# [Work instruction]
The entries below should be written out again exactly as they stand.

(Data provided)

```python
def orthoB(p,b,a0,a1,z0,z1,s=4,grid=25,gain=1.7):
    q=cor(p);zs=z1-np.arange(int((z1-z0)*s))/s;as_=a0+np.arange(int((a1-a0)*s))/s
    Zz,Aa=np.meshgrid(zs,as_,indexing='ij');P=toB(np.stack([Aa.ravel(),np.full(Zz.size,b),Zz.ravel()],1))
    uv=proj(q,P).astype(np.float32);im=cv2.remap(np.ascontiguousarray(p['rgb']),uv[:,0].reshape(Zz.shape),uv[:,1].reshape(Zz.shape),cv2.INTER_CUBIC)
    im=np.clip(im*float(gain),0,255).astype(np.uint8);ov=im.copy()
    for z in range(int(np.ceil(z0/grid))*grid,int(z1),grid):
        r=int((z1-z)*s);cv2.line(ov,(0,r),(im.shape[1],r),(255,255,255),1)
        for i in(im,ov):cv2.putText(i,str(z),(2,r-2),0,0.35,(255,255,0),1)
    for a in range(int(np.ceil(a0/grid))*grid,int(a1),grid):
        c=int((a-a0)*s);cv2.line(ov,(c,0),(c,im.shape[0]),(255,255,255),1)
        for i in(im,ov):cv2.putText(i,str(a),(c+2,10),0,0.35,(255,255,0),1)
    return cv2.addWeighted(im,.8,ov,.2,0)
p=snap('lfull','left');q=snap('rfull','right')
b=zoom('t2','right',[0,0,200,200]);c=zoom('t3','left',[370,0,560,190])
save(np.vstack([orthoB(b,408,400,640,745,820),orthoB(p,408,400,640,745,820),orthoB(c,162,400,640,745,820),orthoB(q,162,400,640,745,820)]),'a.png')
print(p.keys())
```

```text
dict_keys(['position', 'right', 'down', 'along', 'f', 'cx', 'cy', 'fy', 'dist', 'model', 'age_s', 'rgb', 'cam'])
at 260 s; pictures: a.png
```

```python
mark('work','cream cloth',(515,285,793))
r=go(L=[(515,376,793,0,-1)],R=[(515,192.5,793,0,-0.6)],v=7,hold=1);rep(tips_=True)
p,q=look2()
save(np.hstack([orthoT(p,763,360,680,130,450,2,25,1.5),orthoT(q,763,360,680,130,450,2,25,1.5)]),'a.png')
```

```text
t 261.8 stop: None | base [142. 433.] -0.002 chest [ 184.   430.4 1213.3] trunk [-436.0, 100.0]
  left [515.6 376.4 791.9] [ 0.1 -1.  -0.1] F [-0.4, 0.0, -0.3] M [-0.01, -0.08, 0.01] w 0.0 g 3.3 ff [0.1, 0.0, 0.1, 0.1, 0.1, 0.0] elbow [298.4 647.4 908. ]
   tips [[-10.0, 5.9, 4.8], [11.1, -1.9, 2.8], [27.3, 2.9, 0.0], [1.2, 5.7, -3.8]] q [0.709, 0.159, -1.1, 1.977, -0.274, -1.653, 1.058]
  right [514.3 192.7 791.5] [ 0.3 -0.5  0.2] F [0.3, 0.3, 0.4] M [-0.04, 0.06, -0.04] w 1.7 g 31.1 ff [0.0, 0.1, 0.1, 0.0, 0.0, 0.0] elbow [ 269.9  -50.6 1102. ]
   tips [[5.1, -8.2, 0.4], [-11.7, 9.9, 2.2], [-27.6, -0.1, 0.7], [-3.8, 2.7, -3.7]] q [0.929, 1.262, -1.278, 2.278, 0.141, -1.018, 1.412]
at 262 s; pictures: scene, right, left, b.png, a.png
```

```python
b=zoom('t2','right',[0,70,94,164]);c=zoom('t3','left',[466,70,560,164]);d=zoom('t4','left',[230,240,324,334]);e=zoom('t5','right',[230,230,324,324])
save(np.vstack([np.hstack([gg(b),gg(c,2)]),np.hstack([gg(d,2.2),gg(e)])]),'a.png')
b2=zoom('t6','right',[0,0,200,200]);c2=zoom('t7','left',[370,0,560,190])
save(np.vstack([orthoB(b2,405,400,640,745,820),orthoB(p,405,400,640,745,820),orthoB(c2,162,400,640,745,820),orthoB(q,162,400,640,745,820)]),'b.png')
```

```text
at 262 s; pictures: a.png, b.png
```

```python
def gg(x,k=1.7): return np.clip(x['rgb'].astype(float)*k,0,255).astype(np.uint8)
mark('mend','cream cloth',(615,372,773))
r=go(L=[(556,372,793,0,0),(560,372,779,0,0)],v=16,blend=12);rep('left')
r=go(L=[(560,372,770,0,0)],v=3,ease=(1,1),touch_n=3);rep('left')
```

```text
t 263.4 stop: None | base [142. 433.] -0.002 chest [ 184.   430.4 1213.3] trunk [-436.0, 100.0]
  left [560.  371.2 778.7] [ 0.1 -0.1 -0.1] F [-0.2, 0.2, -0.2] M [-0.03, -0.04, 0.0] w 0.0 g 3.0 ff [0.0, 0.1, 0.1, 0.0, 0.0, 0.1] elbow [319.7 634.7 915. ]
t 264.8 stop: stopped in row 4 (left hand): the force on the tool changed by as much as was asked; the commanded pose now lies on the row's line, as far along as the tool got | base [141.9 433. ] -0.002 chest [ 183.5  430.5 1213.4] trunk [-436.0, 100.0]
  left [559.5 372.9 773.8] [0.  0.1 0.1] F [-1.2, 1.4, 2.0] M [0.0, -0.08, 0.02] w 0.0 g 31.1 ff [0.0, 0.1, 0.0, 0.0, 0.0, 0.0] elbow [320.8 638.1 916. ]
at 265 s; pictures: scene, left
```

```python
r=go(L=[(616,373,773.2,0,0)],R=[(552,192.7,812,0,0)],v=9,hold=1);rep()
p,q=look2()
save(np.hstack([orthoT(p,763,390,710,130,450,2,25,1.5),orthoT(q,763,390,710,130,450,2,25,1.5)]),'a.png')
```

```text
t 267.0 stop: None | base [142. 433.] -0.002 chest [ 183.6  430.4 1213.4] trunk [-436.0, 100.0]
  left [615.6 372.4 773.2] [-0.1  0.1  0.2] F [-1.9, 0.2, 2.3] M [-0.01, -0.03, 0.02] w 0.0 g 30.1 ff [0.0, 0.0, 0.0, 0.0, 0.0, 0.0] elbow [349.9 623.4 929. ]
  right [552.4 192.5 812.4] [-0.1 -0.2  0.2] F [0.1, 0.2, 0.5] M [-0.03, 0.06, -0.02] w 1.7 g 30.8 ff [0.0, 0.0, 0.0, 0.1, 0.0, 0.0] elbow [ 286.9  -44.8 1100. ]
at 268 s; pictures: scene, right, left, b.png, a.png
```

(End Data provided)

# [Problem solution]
```python
def orthoB(p,b,a0,a1,z0,z1,s=4,grid=25,gain=1.7):
    q=cor(p);zs=z1-np.arange(int((z1-z0)*s))/s;as_=a0+np.arange(int((a1-a0)*s))/s
    Zz,Aa=np.meshgrid(zs,as_,indexing='ij');P=toB(np.stack([Aa.ravel(),np.full(Zz.size,b),Zz.ravel()],1))
    uv=proj(q,P).astype(np.float32);im=cv2.remap(np.ascontiguousarray(p['rgb']),uv[:,0].reshape(Zz.shape),uv[:,1].reshape(Zz.shape),cv2.INTER_CUBIC)
    im=np.clip(im*float(gain),0,255).astype(np.uint8);ov=im.copy()
    for z in range(int(np.ceil(z0/grid))*grid,int(z1),grid):
        r=int((z1-z)*s);cv2.line(ov,(0,r),(im.shape[1],r),(255,255,255),1)
        for i in(im,ov):cv2.putText(i,str(z),(2,r-2),0,0.35,(255,255,0),1)
    for a in range(int(np.ceil(a0/grid))*grid,int(a1),grid):
        c=int((a-a0)*s);cv2.line(ov,(c,0),(c,im.shape[0]),(255,255,255),1)
        for i in(im,ov):cv2.putText(i,str(a),(c+2,10),0,0.35,(255,255,0),1)
    return cv2.addWeighted(im,.8,ov,.2,0)
p=snap('lfull','left');q=snap('rfull','right')
b=zoom('t2','right',[0,0,200,200]);c=zoom('t3','left',[370,0,560,190])
save(np.vstack([orthoB(b,408,400,640,745,820),orthoB(p,408,400,640,745,820),orthoB(c,162,400,640,745,820),orthoB(q,162,400,640,745,820)]),'a.png')
print(p.keys())
```

```text
dict_keys(['position', 'right', 'down', 'along', 'f', 'cx', 'cy', 'fy', 'dist', 'model', 'age_s', 'rgb', 'cam'])
at 260 s; pictures: a.png
```

```python
mark('work','cream cloth',(515,285,793))
r=go(L=[(515,376,793,0,-1)],R=[(515,192.5,793,0,-0.6)],v=7,hold=1);rep(tips_=True)
p,q=look2()
save(np.hstack([orthoT(p,763,360,680,130,450,2,25,1.5),orthoT(q,763,360,680,130,450,2,25,1.5)]),'a.png')
```

```text
t 261.8 stop: None | base [142. 433.] -0.002 chest [ 184.   430.4 1213.3] trunk [-436.0, 100.0]
  left [515.6 376.4 791.9] [ 0.1 -1.  -0.1] F [-0.4, 0.0, -0.3] M [-0.01, -0.08, 0.01] w 0.0 g 3.3 ff [0.1, 0.0, 0.1, 0.1, 0.1, 0.0] elbow [298.4 647.4 908. ]
   tips [[-10.0, 5.9, 4.8], [11.1, -1.9, 2.8], [27.3, 2.9, 0.0], [1.2, 5.7, -3.8]] q [0.709, 0.159, -1.1, 1.977, -0.274, -1.653, 1.058]
  right [514.3 192.7 791.5] [ 0.3 -0.5  0.2] F [0.3, 0.3, 0.4] M [-0.04, 0.06, -0.04] w 1.7 g 31.1 ff [0.0, 0.1, 0.1, 0.0, 0.0, 0.0] elbow [ 269.9  -50.6 1102. ]
   tips [[5.1, -8.2, 0.4], [-11.7, 9.9, 2.2], [-27.6, -0.1, 0.7], [-3.8, 2.7, -3.7]] q [0.929, 1.262, -1.278, 2.278, 0.141, -1.018, 1.412]
at 262 s; pictures: scene, right, left, b.png, a.png
```

```python
b=zoom('t2','right',[0,70,94,164]);c=zoom('t3','left',[466,70,560,164]);d=zoom('t4','left',[230,240,324,334]);e=zoom('t5','right',[230,230,324,324])
save(np.vstack([np.hstack([gg(b),gg(c,2)]),np.hstack([gg(d,2.2),gg(e)])]),'a.png')
b2=zoom('t6','right',[0,0,200,200]);c2=zoom('t7','left',[370,0,560,190])
save(np.vstack([orthoB(b2,405,400,640,745,820),orthoB(p,405,400,640,745,820),orthoB(c2,162,400,640,745,820),orthoB(q,162,400,640,745,820)]),'b.png')
```

```text
at 262 s; pictures: a.png, b.png
```

```python
def gg(x,k=1.7): return np.clip(x['rgb'].astype(float)*k,0,255).astype(np.uint8)
mark('mend','cream cloth',(615,372,773))
r=go(L=[(556,372,793,0,0),(560,372,779,0,0)],v=16,blend=12);rep('left')
r=go(L=[(560,372,770,0,0)],v=3,ease=(1,1),touch_n=3);rep('left')
```

```text
t 263.4 stop: None | base [142. 433.] -0.002 chest [ 184.   430.4 1213.3] trunk [-436.0, 100.0]
  left [560.  371.2 778.7] [ 0.1 -0.1 -0.1] F [-0.2, 0.2, -0.2] M [-0.03, -0.04, 0.0] w 0.0 g 3.0 ff [0.0, 0.1, 0.1, 0.0, 0.0, 0.1] elbow [319.7 634.7 915. ]
t 264.8 stop: stopped in row 4 (left hand): the force on the tool changed by as much as was asked; the commanded pose now lies on the row's line, as far along as the tool got | base [141.9 433. ] -0.002 chest [ 183.5  430.5 1213.4] trunk [-436.0, 100.0]
  left [559.5 372.9 773.8] [0.  0.1 0.1] F [-1.2, 1.4, 2.0] M [0.0, -0.08, 0.02] w 0.0 g 31.1 ff [0.0, 0.1, 0.0, 0.0, 0.0, 0.0] elbow [320.8 638.1 916. ]
at 265 s; pictures: scene, left
```

```python
r=go(L=[(616,373,773.2,0,0)],R=[(552,192.7,812,0,0)],v=9,hold=1);rep()
p,q=look2()
save(np.hstack([orthoT(p,763,390,710,130,450,2,25,1.5),orthoT(q,763,390,710,130,450,2,25,1.5)]),'a.png')
```

```text
t 267.0 stop: None | base [142. 433.] -0.002 chest [ 183.6  430.4 1213.4] trunk [-436.0, 100.0]
  left [615.6 372.4 773.2] [-0.1  0.1  0.2] F [-1.9, 0.2, 2.3] M [-0.01, -0.03, 0.02] w 0.0 g 30.1 ff [0.0, 0.0, 0.0, 0.0, 0.0, 0.0] elbow [349.9 623.4 929. ]
  right [552.4 192.5 812.4] [-0.1 -0.2  0.2] F [0.1, 0.2, 0.5] M [-0.03, 0.06, -0.02] w 1.7 g 30.8 ff [0.0, 0.0, 0.0, 0.1, 0.0, 0.0] elbow [ 286.9  -44.8 1100. ]
at 268 s; pictures: scene, right, left, b.png, a.png
```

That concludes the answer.